Questa volta Ginni ed io non ce la caveremo. Ho come la sensazione che finiremo sul serio in prigione.
Sarà così imbarazzante quando Scott mi vedrà in cella, con i capelli rasati e le occhiaie chilometriche.
Devo trovare una chiesa e mettermi a pregare, se voglio scacciare la possibilità che sia proprio lui a venire ad arrestarci.

Questa volta credo proprio che userà le manette.
Mamma, papà– mi dispiace.

«Mi ascolti per favore, al posto di sbraitarmi contro!» Genelle urla in faccia al vecchio, facendolo zittire e indietreggiare per lo spavento.

Sobbalzo anche io e per poco non gli afferro il braccio corpulento.
Ho il cuore che scoppia e una strana sensazione di gelo addosso. Mi viene da vomitare.

La mora al mio fianco trae un grosso sospiro di sollievo, «Finalmente».
Si sistema i ciuffi scomposti del caschetto, cercando di darsi una calmata.

Se io sono terrorizzata, lei è arrabbiatissima.
Di solito, Ginni è molto pacifica e raramente attaccata briga; eppure sembra essere un'altra persona, in questo momento.

Sarebbe in grado di sbranare dei leoni a mani nude. Ha gli occhi infiammati.

Non so dove stia trovando il coraggio per affrontare di petto la situazione.
Io mi stavo per mettere a piangere, appena due minuti fa.

«Quello che sto cercando di dirle da almeno dieci minuti, è che non volevamo rubare proprio nulla. Quale razza di ladro torna indietro per pagare?!».

«Non m'importa!» il vecchio punta il piede a terra, muovendo la bocca baffuta, «Adesso chiamo la polizia. Vediamo cosa dite a loro».

Qui finisce male.

«Lei non chiama proprio nessuno! Abbiamo appena pagato per l'articolo dimenticato per sbaglio. Ho anche lo scontrino».
Lo sventola, tenendolo ben stretto con le dita.

Lui alza il viso verso il soffitto, ghignando. «Dalle videocamere di sorveglianza si vedrà che l'orario non combacia».

Videocamere di sorveglianza? Mica siamo delle teppiste.

«Allora perché ci ha fatto pagare senza problemi?» Ginni è rossa come un pomodoro e si sta agitando sul posto.

La situazione sta prendendo una bruttissima piega. Forse dovremmo chiamare i nostri genitori per chiedere soccorso.

«Siete delle ladre» ci punta l'indice contro.

Lei boccheggia, facendo un passo deciso verso l'uomo. «Sta cercando di fregarci, vecchio ciccione?».

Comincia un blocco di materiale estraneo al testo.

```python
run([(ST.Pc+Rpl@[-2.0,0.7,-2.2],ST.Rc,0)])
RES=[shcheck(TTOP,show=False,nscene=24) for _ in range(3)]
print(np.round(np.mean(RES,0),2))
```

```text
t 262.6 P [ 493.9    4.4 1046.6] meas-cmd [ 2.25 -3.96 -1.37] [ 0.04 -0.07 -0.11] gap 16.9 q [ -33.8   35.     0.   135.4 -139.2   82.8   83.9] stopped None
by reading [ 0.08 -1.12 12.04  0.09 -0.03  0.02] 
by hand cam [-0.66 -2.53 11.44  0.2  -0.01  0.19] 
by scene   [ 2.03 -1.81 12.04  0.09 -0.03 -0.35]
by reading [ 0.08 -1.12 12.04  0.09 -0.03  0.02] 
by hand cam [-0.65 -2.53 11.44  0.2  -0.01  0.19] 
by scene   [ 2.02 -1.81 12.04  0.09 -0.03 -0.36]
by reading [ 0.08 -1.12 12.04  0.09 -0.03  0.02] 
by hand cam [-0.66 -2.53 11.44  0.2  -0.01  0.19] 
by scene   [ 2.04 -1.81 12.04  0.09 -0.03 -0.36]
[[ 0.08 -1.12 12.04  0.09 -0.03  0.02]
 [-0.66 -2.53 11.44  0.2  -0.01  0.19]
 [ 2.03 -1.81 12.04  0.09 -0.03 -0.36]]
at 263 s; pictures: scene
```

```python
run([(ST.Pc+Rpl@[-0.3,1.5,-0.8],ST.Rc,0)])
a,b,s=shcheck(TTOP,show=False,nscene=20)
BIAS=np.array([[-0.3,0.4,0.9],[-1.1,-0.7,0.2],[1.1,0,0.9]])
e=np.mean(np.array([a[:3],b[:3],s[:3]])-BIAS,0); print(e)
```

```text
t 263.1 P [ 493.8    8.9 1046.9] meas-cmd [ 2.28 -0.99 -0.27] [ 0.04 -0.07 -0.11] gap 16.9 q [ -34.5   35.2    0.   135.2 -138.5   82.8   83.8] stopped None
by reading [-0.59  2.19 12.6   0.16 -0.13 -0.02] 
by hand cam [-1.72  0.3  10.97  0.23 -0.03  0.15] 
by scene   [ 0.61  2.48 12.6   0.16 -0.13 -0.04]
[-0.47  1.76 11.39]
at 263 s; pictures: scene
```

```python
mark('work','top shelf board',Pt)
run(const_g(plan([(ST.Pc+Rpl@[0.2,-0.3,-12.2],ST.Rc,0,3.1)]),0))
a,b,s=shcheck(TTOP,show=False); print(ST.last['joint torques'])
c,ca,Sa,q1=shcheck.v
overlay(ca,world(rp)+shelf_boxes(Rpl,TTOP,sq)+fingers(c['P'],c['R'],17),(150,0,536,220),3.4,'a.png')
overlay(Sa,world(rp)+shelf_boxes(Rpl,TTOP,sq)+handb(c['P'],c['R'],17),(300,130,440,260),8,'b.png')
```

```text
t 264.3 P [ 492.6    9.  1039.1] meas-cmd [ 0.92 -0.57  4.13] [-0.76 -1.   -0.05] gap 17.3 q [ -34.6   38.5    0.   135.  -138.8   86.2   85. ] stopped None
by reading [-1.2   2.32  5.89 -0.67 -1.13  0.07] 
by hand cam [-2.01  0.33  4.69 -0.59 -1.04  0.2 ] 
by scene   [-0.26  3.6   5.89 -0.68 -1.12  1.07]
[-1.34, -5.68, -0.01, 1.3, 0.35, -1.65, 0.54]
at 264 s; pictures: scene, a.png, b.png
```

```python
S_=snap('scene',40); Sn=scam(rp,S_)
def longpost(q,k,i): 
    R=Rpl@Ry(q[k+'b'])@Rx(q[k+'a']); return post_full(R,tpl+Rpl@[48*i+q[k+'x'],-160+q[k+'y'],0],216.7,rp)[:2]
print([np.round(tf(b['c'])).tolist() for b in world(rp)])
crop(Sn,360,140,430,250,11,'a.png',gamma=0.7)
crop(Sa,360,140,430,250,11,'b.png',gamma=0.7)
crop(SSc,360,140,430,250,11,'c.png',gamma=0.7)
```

L'aria diventa tersa e pungente. Sia l'uomo in questione che io sembriamo essere scioccati dalle sue parole.
Mi guarda negli occhi come a dirmi "ti rendi conto di come mi ha chiamato la tua amica?".
Io distolgo lo sguardo, indecisa se mettermi a ridere o sgridarla per le cattive maniere.

«Basta, adesso vi faccio vedere io».
Estrae il telefono dalla tasca con una soddisfazione cattiva.

Afferro la mia migliore amica per la maglietta, strattonandola per attirare la sua attenzione. «Sto per vomitare il pranzo».

Ginni mi lancia uno sguardo, portandomi più vicina.
«Vede cosa sta facendo?! Questa povera ragazza si sta sentendo male per colpa sua».
Mi indica il viso, probabilmente pallido.

Non ci credo che mi sta usando come mezzo per svignarcela.
Io sto veramente male. Ancora un paio di minuti e le sue scarpe non saranno più bianche.
Devo andarmene.

Lui mi guarda, poi fa una smorfia, «In effetti ha un aspetto terribile».

Scusate?
Sto venendo sfruttata e pure giudicata.
La mia giornata, a questo punto, non può fare altro che peggiorare.
Sembra in tutto e per tutto una lenta e agonizzante discesa verso l'inferno.

«Vuole avere sulla coscienza la vita di una persona?».

Qui stiamo decisamente esagerando, ma sono pronta a mettere in piedi qualsiasi recita pur di lasciare questo maledetto negozio.
Fortuna che siamo le uniche clienti, altrimenti sarebbe stato ancora più orribile.

Il vecchio alza gli occhi al cielo, «Mica sta per morire».

«Ascolti. Questo è tutto un malinteso, però è stato risolto. Alla fine abbiamo pagato, quindi non c'è assolutamente motivo di chiamare la polizia per una banale scatola di salatini».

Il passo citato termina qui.